[chbot] For those of you interested in RISCV...

Charles Manning cdhmanning at gmail.com
Thu Aug 26 04:51:37 BST 2021


Hi All

If you're getting sick of Netflix and need a bit of brain stretching, there
are some interesting online training courses on RISCV.

https://riscv.org/risc-v-learn-online/

Some are free. Some are free-ish, but need payment if you want a
certificate and some are big $.

I started with
Introduction to RISC-V (LFD110x)
<https://www.edx.org/course/introduction-to-risc-v>
There is some interesting stuff in there but, not much technical and far
too much focus on the various bodies within the RISCV organisation (Which
body is responsible for xyz specification).
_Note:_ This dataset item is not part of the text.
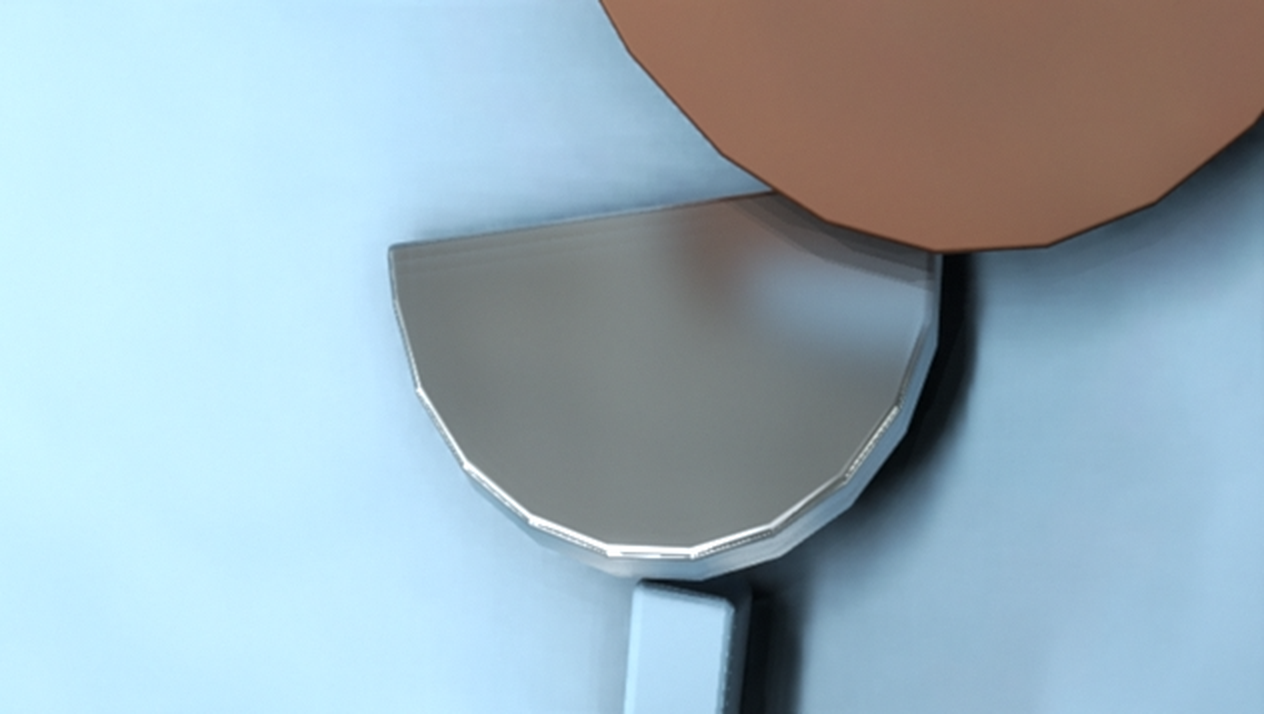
I am now almost finished with

Building a RISC-V CPU Core (LFD111x)
<https://www.edx.org/course/building-a-risc-v-cpu-core>

This goes about building a simple (single cycle) 32-bit RISC V core in RTL
and simulating it. No hardware required. Fun course.
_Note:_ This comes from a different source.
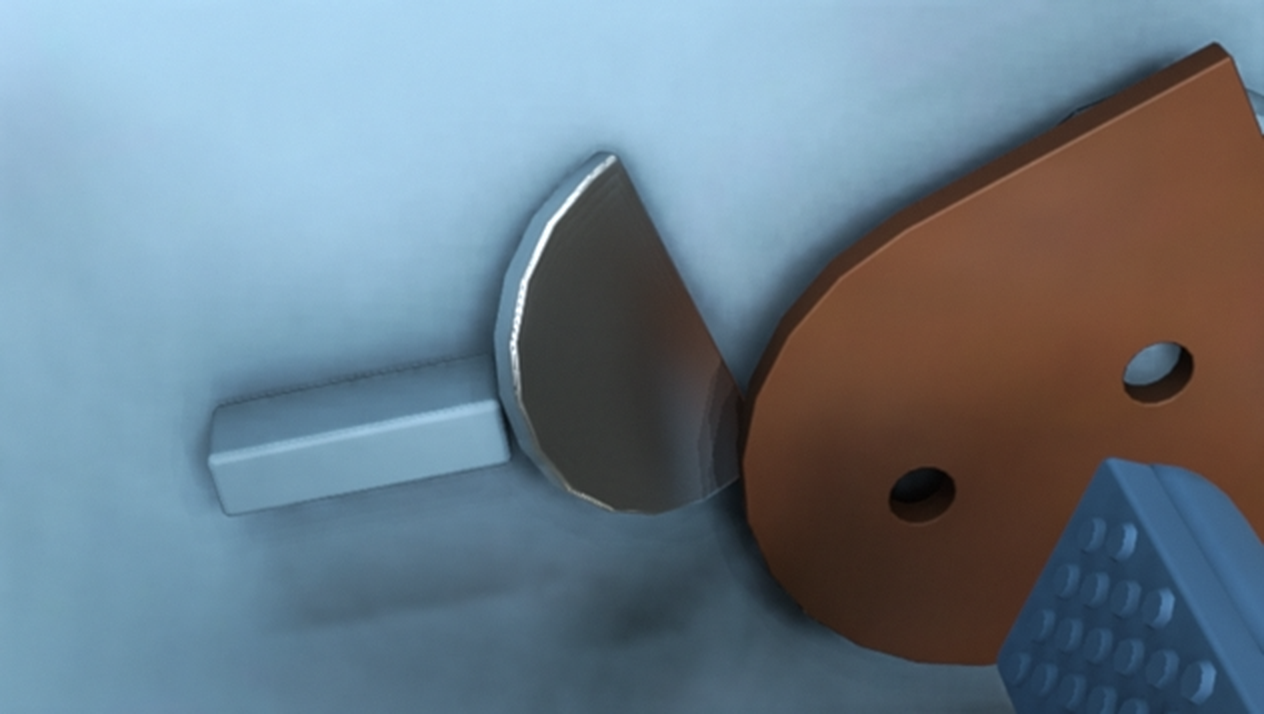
The RTL is called TL-Verilog - a sort of decorated verilog with an
interesting GUI that is completely web based so zero tools needed etc.

I'm enjoying this for a bit of fun and as a way to learn a few bits and
pieces as I tackle my SysVerilog RISCV from scratch.

Next I'm trying to sign up for the Imagination course. That, however,
requires an FPGA board - thankfully one that I already have.

IMHO it is quite likely we're going to see quite a shift to RISCV in the
next few years. It's a very clean architecture - far cleaner than anything
else I've looked at - so renders very frugal CPU implementations. China is
pushing this hard as part of their 5 year plan to be technically
self-sufficient by 2025. And, of course, everyone likes free!